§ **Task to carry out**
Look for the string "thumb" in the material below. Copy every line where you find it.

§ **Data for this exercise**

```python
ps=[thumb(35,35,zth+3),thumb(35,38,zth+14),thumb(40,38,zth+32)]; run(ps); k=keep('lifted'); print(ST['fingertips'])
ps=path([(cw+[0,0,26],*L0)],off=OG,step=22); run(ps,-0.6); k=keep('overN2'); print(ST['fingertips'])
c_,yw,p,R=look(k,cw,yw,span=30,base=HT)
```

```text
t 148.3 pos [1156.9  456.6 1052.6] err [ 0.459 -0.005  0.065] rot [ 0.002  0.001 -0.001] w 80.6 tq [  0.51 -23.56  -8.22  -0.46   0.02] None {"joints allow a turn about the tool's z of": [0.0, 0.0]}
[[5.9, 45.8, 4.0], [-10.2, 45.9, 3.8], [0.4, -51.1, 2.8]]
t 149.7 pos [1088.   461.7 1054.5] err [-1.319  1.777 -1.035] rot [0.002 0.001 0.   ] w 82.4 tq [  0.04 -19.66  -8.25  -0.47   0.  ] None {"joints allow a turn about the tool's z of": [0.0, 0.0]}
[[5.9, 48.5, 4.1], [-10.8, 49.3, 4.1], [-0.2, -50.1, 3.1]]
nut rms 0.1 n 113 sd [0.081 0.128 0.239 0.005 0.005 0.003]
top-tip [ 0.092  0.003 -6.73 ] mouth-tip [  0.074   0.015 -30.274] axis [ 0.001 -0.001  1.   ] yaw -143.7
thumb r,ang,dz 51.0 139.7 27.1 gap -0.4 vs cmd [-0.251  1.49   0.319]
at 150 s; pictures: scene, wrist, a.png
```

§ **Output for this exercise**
ps=[thumb(35,35,zth+3),thumb(35,38,zth+14),thumb(40,38,zth+32)]; run(ps); k=keep('lifted'); print(ST['fingertips'])
thumb r,ang,dz 51.0 139.7 27.1 gap -0.4 vs cmd [-0.251  1.49   0.319]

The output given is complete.